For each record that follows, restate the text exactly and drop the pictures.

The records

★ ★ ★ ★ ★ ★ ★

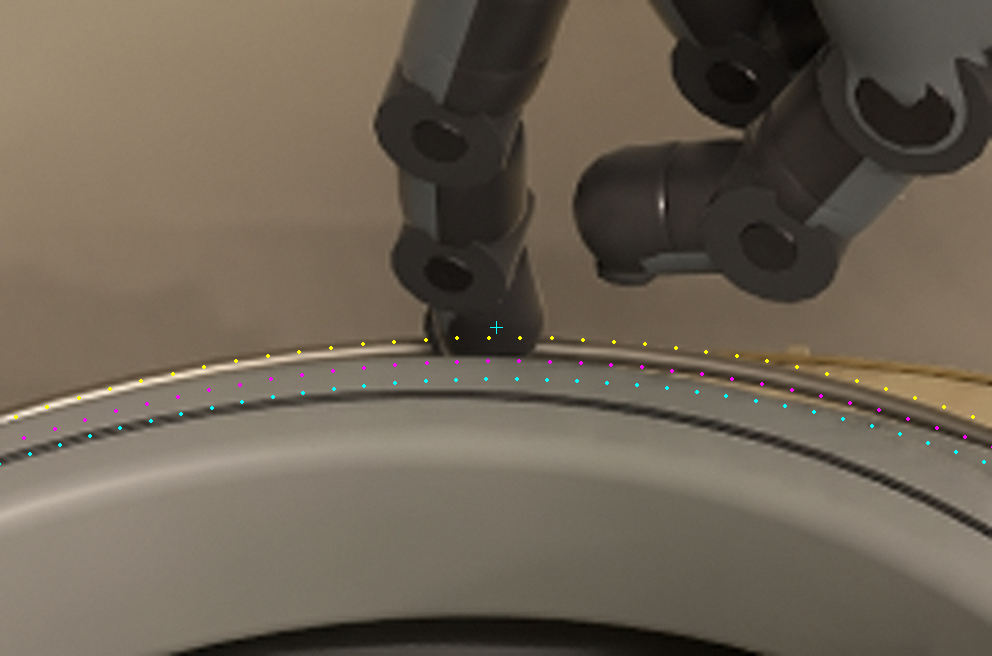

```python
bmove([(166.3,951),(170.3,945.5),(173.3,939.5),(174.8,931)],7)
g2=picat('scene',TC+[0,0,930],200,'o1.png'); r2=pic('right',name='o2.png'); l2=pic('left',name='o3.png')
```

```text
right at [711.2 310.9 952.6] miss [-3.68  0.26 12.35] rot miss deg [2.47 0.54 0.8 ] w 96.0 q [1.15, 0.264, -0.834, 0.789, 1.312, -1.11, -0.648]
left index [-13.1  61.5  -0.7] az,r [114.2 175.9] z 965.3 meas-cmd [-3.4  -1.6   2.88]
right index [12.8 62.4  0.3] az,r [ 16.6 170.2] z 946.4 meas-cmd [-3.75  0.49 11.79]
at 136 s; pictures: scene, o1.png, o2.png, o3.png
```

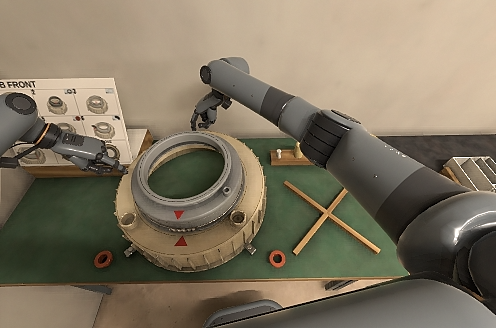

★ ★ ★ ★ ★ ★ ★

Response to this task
```python
bmove([(166.3,951),(170.3,945.5),(173.3,939.5),(174.8,931)],7)
g2=picat('scene',TC+[0,0,930],200,'o1.png'); r2=pic('right',name='o2.png'); l2=pic('left',name='o3.png')
```

```text
right at [711.2 310.9 952.6] miss [-3.68  0.26 12.35] rot miss deg [2.47 0.54 0.8 ] w 96.0 q [1.15, 0.264, -0.834, 0.789, 1.312, -1.11, -0.648]
left index [-13.1  61.5  -0.7] az,r [114.2 175.9] z 965.3 meas-cmd [-3.4  -1.6   2.88]
right index [12.8 62.4  0.3] az,r [ 16.6 170.2] z 946.4 meas-cmd [-3.75  0.49 11.79]
at 136 s; pictures: scene, o1.png, o2.png, o3.png
```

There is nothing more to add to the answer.